Kein Zufall: Strategische Sichtbarkeit

„Es ist kein Zufall, dass die IOM ausgerechnet jetzt Zahlen von verdursteten Flüchtlingen in der nigrischen Sahara publiziert – etwas, was lange unsichtbar war, wird nun strategisch sichtbar gemacht.“ Betont Sabine Eckart. Wie Hassane Boukar erklärt, gibt es derzeit eine Medienkampagne „um den Niger als das Land zu präsentieren, durch das die Flüchtlingsströme ziehen, die dann in Lampedusa ankommen.“

In Pressemitteilungen zu verdursteten Flüchtlingen in der nigrischen Sahara weist die IOM aktuell verstärkt hin auf durchlässige Landesgrenzen als Ursache der großen Zahl von Menschen, die den Niger als Transitroute Richtung Europa benutzen. Damit unterstützt sie die Argumentation der EU, die eine „Lösung“ des Flüchtlingszustroms in erhöhten Sicherheitsvorkehrungen in Drittstaaten sieht.

Neue Fluchtgründe

Dabei sind nicht unzureichende Sicherheitsvorkehrungen in Ländern wie Niger, sondern Armut, Gewalt, Umweltkatastrophen und Chancenlosigkeit die Ursache, warum Tausende Menschen aus West- und Zentralafrika sich auf der Suche nach menschenwürdigen Lebensgrundlagen gezwungen sehen, ihre Heimat zu verlassen. In Ihrer Pressemitteilung über die Toten in der Sahara geht die IOM hierauf nicht ein. Ganz im Sinne der EU-Argumentation zeige laut IOM die aktuelle Tragödie stattdessen, wie wichtig eine Unterstützung der nigrischen Regierung hinsichtlich effektiver Grenzkontrolle ist, um illegale Migration zu adressieren.
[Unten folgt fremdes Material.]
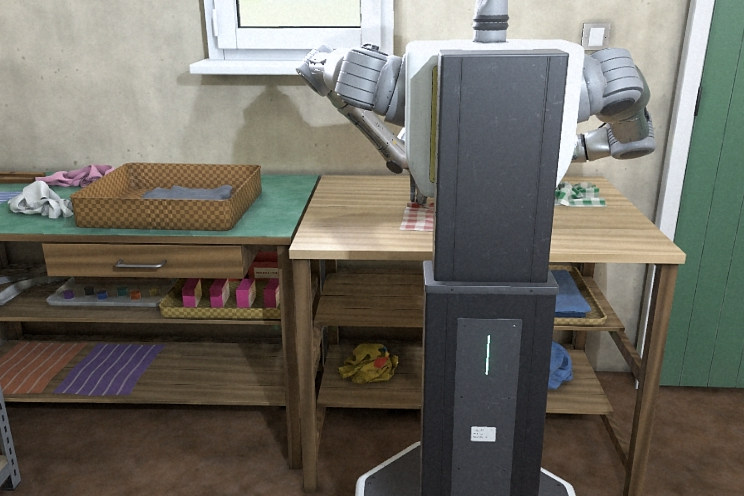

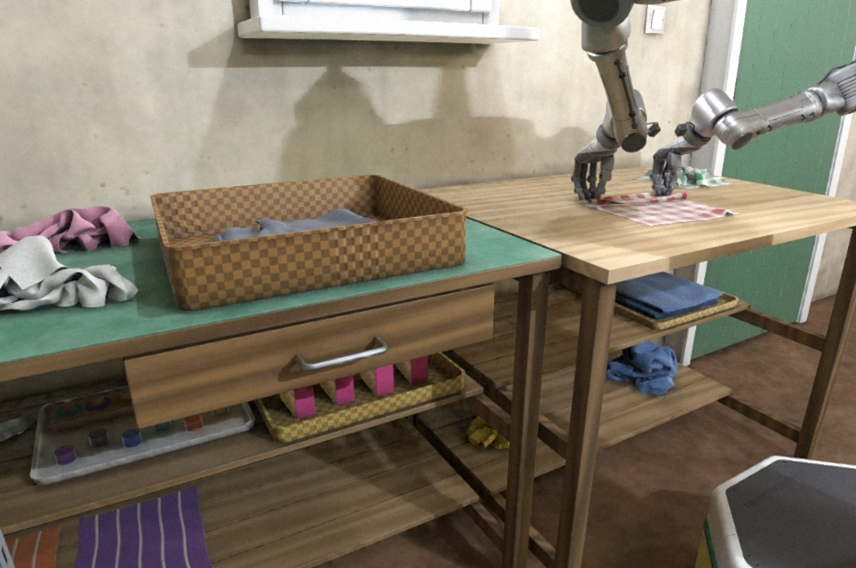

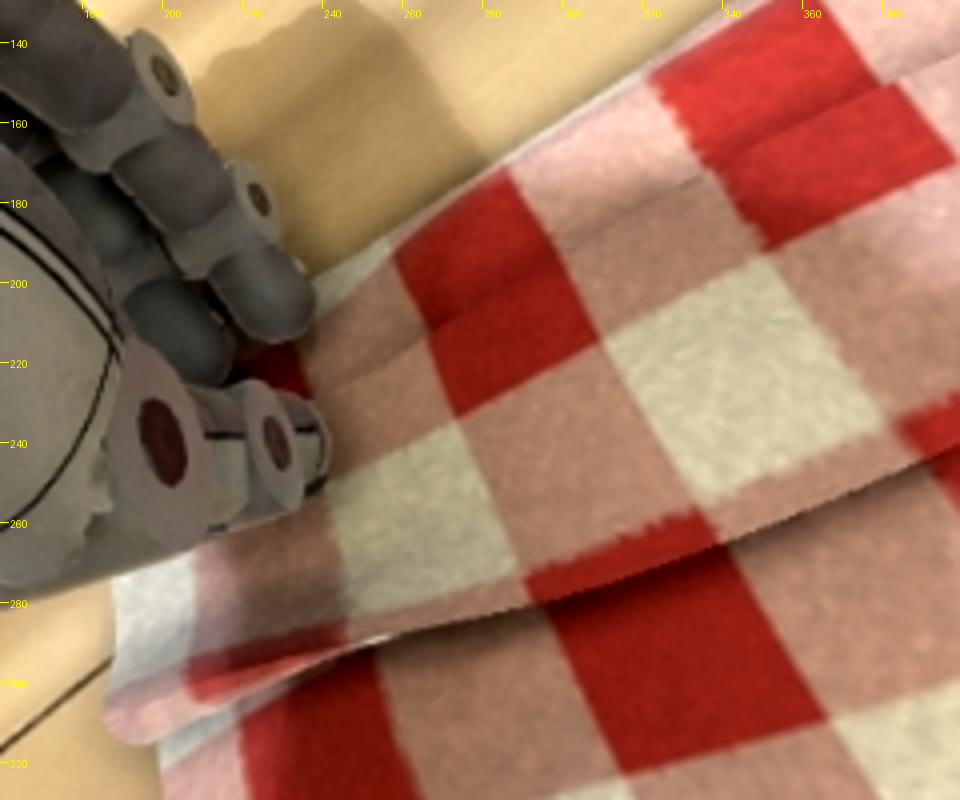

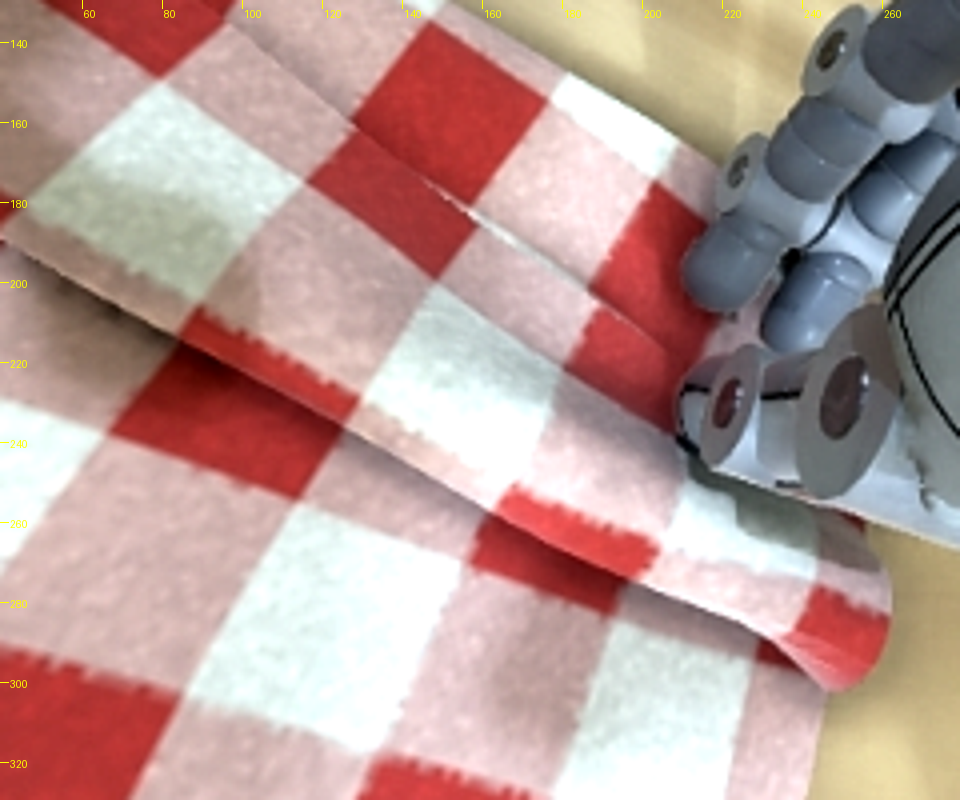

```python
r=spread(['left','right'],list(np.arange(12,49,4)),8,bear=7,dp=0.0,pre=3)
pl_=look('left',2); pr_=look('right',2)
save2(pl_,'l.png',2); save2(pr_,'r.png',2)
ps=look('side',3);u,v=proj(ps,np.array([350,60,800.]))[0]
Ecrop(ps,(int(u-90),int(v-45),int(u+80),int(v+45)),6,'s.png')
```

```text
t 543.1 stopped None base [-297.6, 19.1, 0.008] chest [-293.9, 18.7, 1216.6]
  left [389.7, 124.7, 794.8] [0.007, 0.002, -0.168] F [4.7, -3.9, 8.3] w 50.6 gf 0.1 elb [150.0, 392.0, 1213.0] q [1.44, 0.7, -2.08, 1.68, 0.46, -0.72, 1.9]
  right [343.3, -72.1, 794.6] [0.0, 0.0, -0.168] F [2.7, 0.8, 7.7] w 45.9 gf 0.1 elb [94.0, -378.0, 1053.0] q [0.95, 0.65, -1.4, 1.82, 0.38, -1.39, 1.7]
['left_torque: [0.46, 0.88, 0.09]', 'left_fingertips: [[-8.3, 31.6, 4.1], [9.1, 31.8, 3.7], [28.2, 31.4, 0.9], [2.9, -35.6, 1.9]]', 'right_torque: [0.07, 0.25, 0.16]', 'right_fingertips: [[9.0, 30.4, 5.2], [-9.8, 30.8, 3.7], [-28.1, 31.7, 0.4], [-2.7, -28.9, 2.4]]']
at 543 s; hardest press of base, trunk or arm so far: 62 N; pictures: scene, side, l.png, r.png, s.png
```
Laut Hassane Boukar dienen Migration und Terrorismus als Vorwand, „um auch Niger in das europäische System des Kampfes gegen die Freizügigkeit einzubinden und sich den Zugriff auf unsere Ressourcen zu sichern.“ Damit werden neue Fluchtgründe geschaffen, zu deren Behebung ein Politikwechsel der EU dringend nötig ist.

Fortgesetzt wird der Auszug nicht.